IBM researchers have redrawn bus routes of a major African city, using mobile phone call data
IBM researchers have conducted a ‘big data‘ exercise that allowed them to redesign bus routes in the African city of Abidjan, the largest city in the Ivory Coast.
The project is noteworthy because IBM redrew the bus routes for more efficiency by analysing mobile phone datasets of millions of people whilst they were on the move.
The thinking is that this type of data analysis will in future allow city and urban planners to better design infrastructure projects within cities.
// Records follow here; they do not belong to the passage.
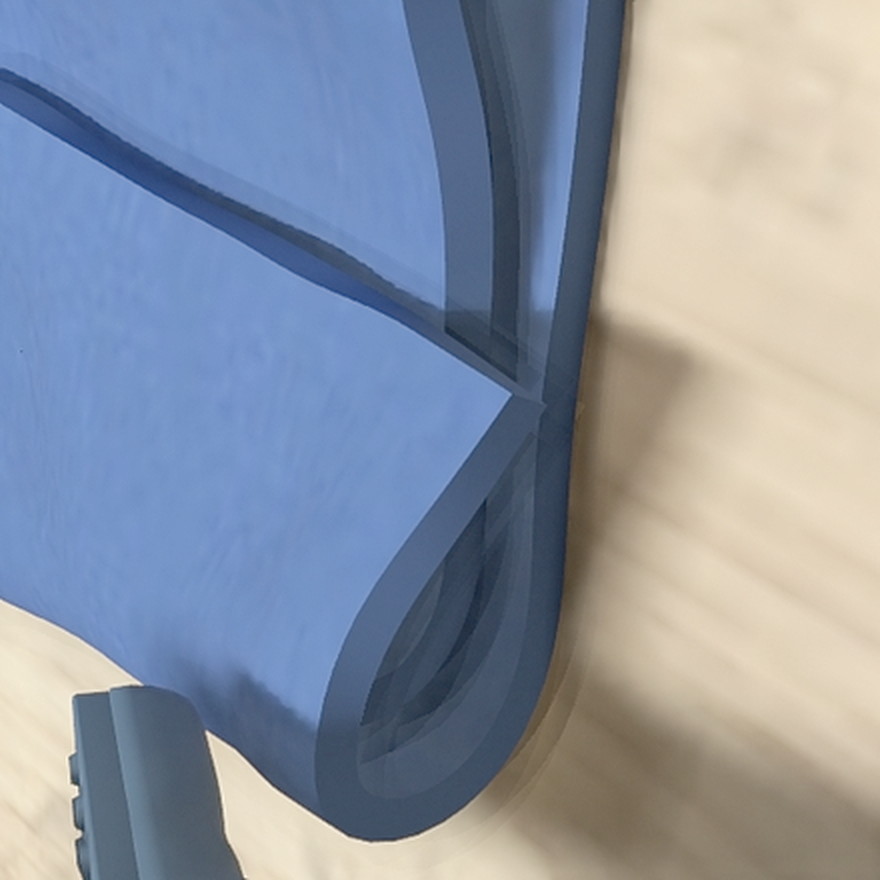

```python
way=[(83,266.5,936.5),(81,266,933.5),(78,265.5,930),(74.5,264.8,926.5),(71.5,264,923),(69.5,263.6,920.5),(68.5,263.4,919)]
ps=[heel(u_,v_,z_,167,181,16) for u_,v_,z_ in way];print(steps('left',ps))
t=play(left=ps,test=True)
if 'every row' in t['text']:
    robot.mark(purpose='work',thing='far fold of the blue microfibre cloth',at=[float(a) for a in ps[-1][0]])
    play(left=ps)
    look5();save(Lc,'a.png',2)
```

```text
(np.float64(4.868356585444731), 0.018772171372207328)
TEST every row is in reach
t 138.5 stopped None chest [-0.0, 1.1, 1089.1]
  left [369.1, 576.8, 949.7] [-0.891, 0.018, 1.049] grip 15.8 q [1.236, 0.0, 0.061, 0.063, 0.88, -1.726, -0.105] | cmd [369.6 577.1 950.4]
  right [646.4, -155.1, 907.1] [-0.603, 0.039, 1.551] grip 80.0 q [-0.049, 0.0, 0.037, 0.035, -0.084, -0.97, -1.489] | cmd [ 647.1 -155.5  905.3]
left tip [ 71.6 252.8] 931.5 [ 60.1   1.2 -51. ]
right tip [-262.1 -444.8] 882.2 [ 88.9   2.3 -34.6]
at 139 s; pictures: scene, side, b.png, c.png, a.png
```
The IBM project was carried out as part of the ‘Data for Development‘ competition, a research challenge sponsored by the mobile operator Orange. Normally, mobile operators tend not to allow outsiders to view their data, but in this case Orange gave IBM access to over 2.5 billion anonymous call records of five million mobile phone users in Abidjan.
According to the BBC, the anonymised data is the largest of its kind ever released.
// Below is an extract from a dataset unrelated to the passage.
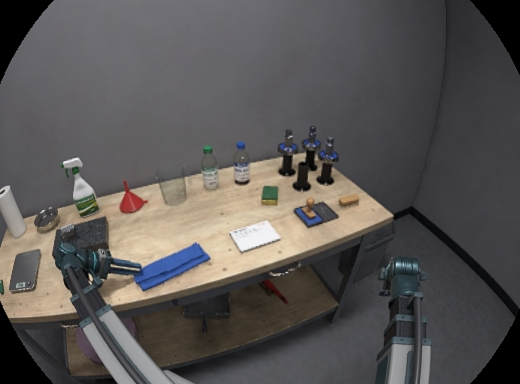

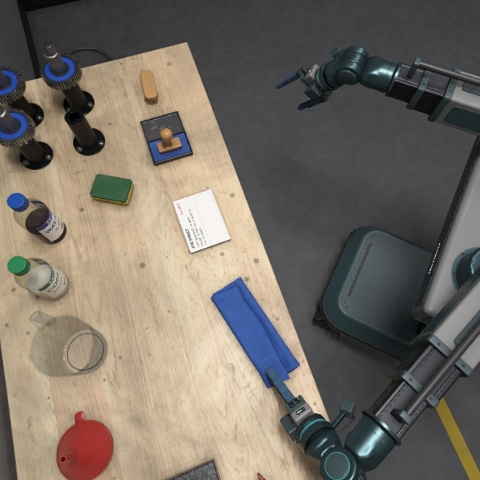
It should be noted that the data provided was not the highly accurate GPS data (smartphone uptake in Africa tends to be more limited compared to conventional handsets), but rather the less accurate ‘call data’ that is captured when a mobile phone user connects to a nearby cell tower.
However, this call data did provide IBM researchers with enough information to allow them to redevelop optimised urban transportation routes in that city.
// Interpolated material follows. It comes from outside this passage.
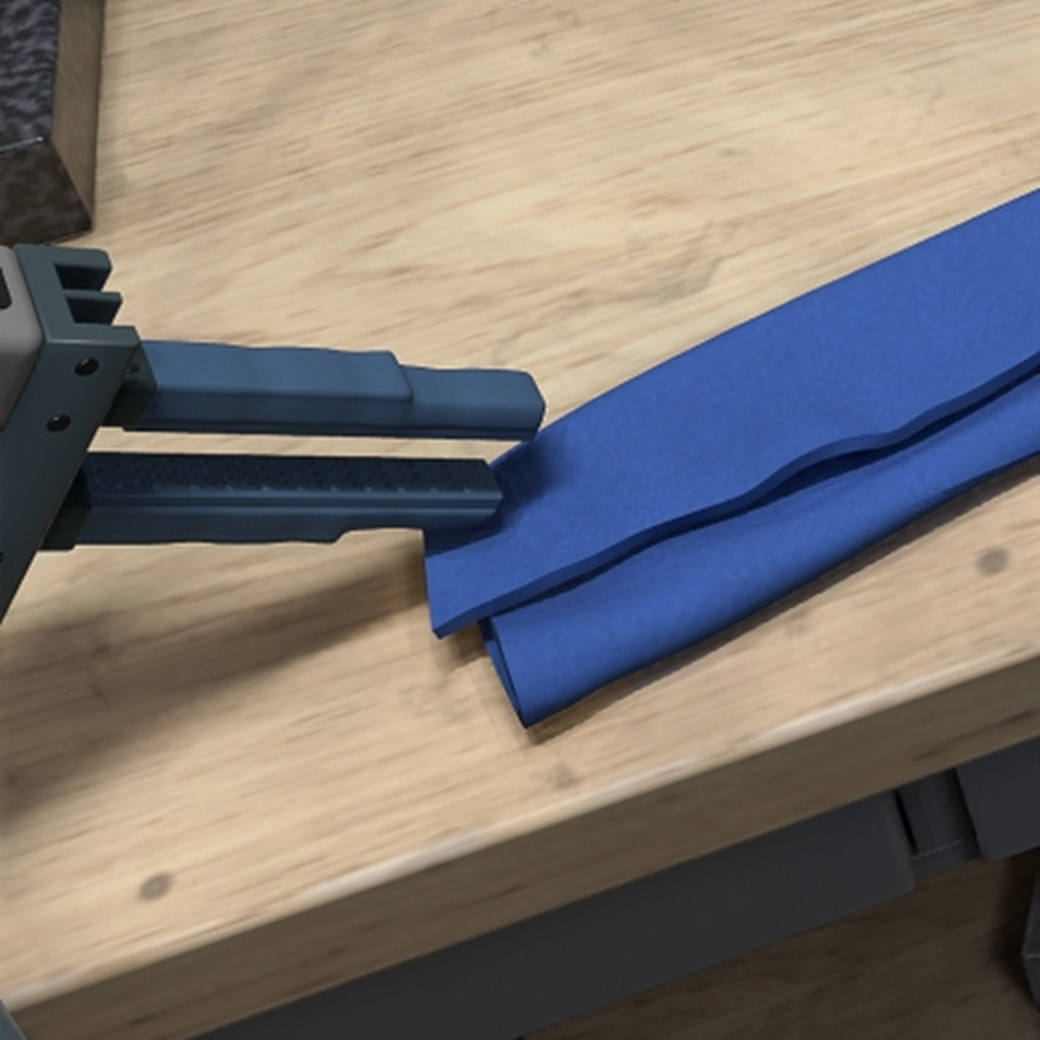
Like many African cities, Abidjan does not have a mass transit system. Instead, the population relies on approximately 539 large buses, as well as 5,000 minibuses and 11,000 shared taxis, in order to get around the city.
Despite this lack of structure, IBM researchers used analytics software on the datasets to determine that two additional bus routes needed to be added. It also recommended that an existing route should be extended.
“We found that we could reduce the travel times of people by 10 percent across the city,” Olivier Verscheure, senior scientist at IBM’s research laboratory in Dublin, said.
And Verscheure was keen to highlight the other potential uses of such large dataset analysis.
“If we could have merged the telco data with city data, such as the bus timetables we could have the potential to completely change the existing network,” he said. This would allow urban planners to more accurately plot where best to implement bike-sharing schemes, or electric vehicle charge points.
“Analysis of public transport and telco data would show how people move in a city and allow planners to create a bike sharing infrastructure from scratch, for example,” said Verscheure. “It is about understanding how people use a city, their movements and the digital signatures left by public transport to optimise the city’s infrastructure.”
The IBM project was presented to the Data for Development conference on 1 May, at Massachusetts Institute of Technology.
It neatly ties in with IBM’s ongoing campaign for smarter cities, and IBM is hoping to implement similar projects in other cities.